Tuesday, September 3, 2013

The Rim Fire: More Evidence of Climate Change

The Rim fire currently engulfing California is the latest example of increasingly destructive wildfires caused by climate change. In the Southern Yosemite area alone there have already been four large fires this summer.

According to Matthew Hurteau, assistant professor of forest resources at Penn State University, warming temperatures, prolonged drought, and a century’s worth of fire suppression policy are “priming the system to make it more flammable.”

California has experienced its driest year in modern history with record-low 4.58 inches of precipitation during the period from January to June 2013. According to the National Oceanic and Atmospheric Administration that is nearly 10 inches below average. A major heat wave in July also added to the dryness of the soil.

Climate change is making wildfires more frequent and more intense. Fires are a natural part of the forest ecology, but climate change is changing the balance and making fires more frequent, more pervasive and more destructive.

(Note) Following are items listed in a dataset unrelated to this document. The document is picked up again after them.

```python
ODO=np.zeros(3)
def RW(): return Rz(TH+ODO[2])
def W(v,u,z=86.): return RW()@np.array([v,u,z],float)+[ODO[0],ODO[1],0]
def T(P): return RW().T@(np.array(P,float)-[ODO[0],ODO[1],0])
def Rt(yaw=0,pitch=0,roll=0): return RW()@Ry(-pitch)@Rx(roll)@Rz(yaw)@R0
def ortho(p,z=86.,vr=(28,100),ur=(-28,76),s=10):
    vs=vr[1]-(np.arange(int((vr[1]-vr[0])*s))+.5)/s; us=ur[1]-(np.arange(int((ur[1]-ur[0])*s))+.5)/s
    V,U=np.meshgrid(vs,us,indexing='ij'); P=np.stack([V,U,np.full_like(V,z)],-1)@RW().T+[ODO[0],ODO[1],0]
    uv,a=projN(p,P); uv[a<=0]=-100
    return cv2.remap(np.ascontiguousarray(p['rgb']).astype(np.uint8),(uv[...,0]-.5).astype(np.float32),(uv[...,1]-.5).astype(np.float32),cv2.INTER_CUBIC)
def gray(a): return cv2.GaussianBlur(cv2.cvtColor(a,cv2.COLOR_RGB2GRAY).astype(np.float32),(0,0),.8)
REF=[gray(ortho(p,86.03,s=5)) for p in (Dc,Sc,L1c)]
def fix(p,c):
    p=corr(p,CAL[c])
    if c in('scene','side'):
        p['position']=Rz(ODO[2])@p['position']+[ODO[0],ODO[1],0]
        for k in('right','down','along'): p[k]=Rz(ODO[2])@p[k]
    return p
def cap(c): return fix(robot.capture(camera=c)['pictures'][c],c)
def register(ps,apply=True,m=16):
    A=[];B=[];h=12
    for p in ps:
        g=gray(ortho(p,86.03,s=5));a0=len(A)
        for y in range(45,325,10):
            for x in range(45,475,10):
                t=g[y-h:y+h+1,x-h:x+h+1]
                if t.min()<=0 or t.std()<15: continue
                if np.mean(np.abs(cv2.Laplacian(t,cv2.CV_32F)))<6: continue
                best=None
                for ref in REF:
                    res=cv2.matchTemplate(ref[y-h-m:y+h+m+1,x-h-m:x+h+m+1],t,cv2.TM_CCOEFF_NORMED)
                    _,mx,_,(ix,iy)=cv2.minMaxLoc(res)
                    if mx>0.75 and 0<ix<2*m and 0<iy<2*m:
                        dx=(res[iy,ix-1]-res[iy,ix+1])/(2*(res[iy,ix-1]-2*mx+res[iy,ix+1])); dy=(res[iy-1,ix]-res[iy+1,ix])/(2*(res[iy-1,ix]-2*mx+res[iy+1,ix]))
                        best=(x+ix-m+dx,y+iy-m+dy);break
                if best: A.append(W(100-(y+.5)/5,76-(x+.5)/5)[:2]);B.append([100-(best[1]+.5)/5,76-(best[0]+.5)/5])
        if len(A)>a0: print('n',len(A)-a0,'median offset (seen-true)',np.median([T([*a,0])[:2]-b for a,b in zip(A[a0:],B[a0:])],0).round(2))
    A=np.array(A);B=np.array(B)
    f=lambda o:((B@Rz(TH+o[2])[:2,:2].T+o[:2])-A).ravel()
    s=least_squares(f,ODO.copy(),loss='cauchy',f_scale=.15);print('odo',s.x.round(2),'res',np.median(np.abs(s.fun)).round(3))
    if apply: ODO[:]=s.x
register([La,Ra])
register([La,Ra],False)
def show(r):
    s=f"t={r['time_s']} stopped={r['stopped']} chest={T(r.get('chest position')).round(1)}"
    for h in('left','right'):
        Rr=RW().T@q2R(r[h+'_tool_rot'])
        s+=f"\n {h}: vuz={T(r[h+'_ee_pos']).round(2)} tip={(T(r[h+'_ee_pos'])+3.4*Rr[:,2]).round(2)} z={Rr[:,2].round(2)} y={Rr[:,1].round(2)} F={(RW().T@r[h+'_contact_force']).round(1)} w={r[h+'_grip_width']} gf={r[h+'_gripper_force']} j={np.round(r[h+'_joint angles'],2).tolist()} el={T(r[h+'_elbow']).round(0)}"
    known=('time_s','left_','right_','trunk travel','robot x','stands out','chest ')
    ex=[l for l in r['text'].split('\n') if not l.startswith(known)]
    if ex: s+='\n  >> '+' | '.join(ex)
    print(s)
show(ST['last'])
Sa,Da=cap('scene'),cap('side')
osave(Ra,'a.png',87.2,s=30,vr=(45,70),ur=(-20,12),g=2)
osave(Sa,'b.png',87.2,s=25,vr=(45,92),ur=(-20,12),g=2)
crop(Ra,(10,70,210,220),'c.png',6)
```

The Rim Fire has burned 160,000 acres with about 22,000 of those acres in Yosemite. It is harder for animal and plant species to adapt to this new brand of climate change induced fire. There are a number of plant and animal species under threat, including the iconic giant sequoias. Although sequoias are normally able to withstand forest fires, this hotter type of fire poses a real risk, so much so that sprinkler systems have been set up around some of the giant trees.

Other threatened species include mountain yellow-legged frog, and the rare and endangered Yosemite great gray owl. Dozens of homes have burned down and the fire threatens water and power sources for San Francisco.

The rim fire is yet another example of fires caused by global warming. According to NIFC data, there are more large fires (greater than 10,000 acres) burning now than at any time in the past 40 years, and the total area burned each year has also increased. The top eight worst wildfire years since 1960, in terms of acres burned, have all occurred since 2000.